I agree with you, but maybe the science in science fiction is not the point, but rather the vehicle. 1984 was Science Fiction only because it needed to be to tell the story. It started with perfect totalitarianism and then progressed to the thought police from there.

A lot of crap science fiction (like the most recent incarnations of Star Trek) starts with the science (Warp Drive) and then trys to fit a story around it. The original series started with the idea (amoung others) of projecting various facets humanity back at us in archtypal aliens, and then invented Warp Drive in order to do this. The science came second. The stories were the same stories told by the Greeks...they just went to strange islands at sea. Now we go to strange planets in space.

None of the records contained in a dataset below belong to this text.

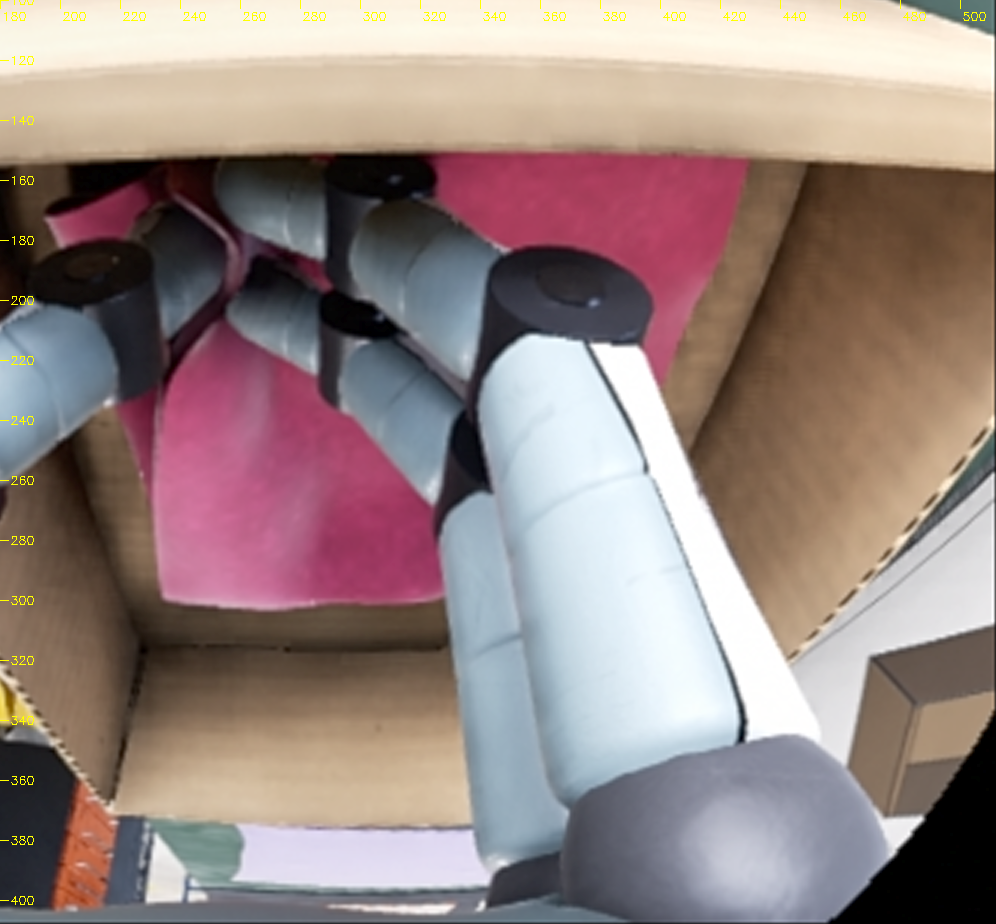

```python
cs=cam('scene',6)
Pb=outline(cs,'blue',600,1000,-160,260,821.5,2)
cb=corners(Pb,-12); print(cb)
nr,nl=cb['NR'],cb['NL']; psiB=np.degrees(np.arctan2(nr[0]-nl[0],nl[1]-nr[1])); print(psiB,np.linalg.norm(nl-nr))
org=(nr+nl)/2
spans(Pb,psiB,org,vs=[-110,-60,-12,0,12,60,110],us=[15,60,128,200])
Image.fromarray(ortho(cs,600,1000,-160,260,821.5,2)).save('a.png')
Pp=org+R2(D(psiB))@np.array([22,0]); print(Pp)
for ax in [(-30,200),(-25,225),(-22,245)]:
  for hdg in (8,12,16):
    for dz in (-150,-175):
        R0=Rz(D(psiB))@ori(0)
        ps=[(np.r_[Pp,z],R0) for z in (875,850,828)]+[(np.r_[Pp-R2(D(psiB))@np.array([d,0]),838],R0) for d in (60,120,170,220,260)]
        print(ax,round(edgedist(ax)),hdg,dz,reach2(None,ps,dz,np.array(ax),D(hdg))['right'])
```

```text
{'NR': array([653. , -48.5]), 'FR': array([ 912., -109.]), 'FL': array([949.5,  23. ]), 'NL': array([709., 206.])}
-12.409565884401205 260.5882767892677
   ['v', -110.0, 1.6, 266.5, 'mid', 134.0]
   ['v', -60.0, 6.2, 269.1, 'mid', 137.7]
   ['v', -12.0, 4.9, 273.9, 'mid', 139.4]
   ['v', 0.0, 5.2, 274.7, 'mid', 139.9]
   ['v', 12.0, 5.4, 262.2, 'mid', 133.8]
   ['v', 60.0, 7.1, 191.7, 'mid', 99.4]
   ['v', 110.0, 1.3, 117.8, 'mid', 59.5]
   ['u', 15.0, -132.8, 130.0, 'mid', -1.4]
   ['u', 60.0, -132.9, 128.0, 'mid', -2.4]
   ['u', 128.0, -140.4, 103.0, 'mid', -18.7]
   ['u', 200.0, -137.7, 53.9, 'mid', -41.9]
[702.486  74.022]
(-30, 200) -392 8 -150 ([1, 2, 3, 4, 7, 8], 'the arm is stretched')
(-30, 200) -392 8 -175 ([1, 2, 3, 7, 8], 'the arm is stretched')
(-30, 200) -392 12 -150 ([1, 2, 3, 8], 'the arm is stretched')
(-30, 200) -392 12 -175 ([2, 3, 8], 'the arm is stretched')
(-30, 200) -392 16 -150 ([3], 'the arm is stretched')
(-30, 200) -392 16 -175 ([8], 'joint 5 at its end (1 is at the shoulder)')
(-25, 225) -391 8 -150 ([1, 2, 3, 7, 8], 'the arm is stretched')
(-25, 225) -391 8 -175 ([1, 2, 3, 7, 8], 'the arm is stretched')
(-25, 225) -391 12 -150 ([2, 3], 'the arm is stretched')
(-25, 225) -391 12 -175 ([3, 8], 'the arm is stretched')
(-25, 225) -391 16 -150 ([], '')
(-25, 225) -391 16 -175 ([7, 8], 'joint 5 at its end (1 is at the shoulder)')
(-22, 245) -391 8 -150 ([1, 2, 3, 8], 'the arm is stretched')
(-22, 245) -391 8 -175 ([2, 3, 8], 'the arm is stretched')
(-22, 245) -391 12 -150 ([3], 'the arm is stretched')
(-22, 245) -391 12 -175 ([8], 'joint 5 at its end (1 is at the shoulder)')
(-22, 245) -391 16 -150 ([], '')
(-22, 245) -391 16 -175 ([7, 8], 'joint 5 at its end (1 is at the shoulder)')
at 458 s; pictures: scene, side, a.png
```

And Sensawunda is great, but a sense of wonder in what? Life, scientific advance, humanity? This has to be asked first or you won't have a theme.

Charles Filson said...

I should add, in case it is not obvious, that in that Science Fiction series that I can't recall the name of, each of the stories is really about humanity, and then science was used to examine a particular facet of it out of context.

Anonymous said...

"1984 was Science Fiction only because it needed to be to tell the story."

Precisely, but isn't that the opposite of your original point - that the best SF stories are the ones that would or could work in nearly any setting.

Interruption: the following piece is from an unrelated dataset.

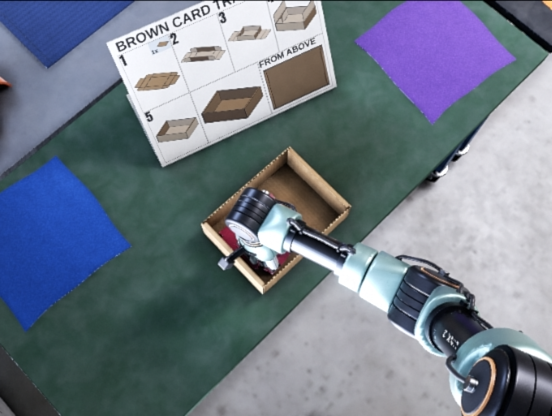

Not trying to catch you out here, like I say I do actually agree with your original statement more or less, I just think that the additional point needed making.

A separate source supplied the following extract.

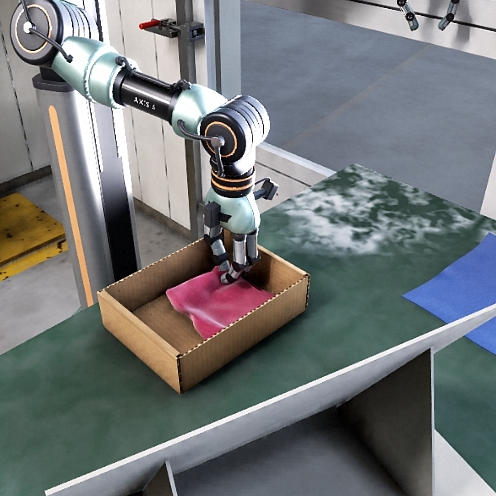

I suppose the position I'm coming from (and from what I can tell, the position you too are coming from) can be summed up as something like "the best SF stories are the ones which are good stories in their own right, but which work best with a particular set of SF elements, which are the elements present in the story". Although that's a bit long winded.

Anonymous said...

"1984 was Science Fiction only because it needed to be to tell the story."

Precisely, but isn't that the opposite of your original point - that the best SF stories are the ones that would or could work in nearly any setting.

Not trying to catch you out here, like I say I do actually agree with your original statement more or less, I just think that the additional point needed making.

I suppose the position I'm coming from (and from what I can tell, the position you too are coming from) can be summed up as something like "the best SF stories are the ones which are good stories in their own right, but which work best with a particular set of SF elements, which are the elements present in the story". Although that's a bit long winded.

Charles Filson said...

Anonymous Dan said:

I suppose the position I'm coming from (and from what I can tell, the position you too are coming from) can be summed up as something like "the best SF stories are the ones which are good stories in their own right, but which work best with a particular set of SF elements, which are the elements present in the story". Although that's a bit long winded.


Which is probably nearly exactly what I meant. Well said AD.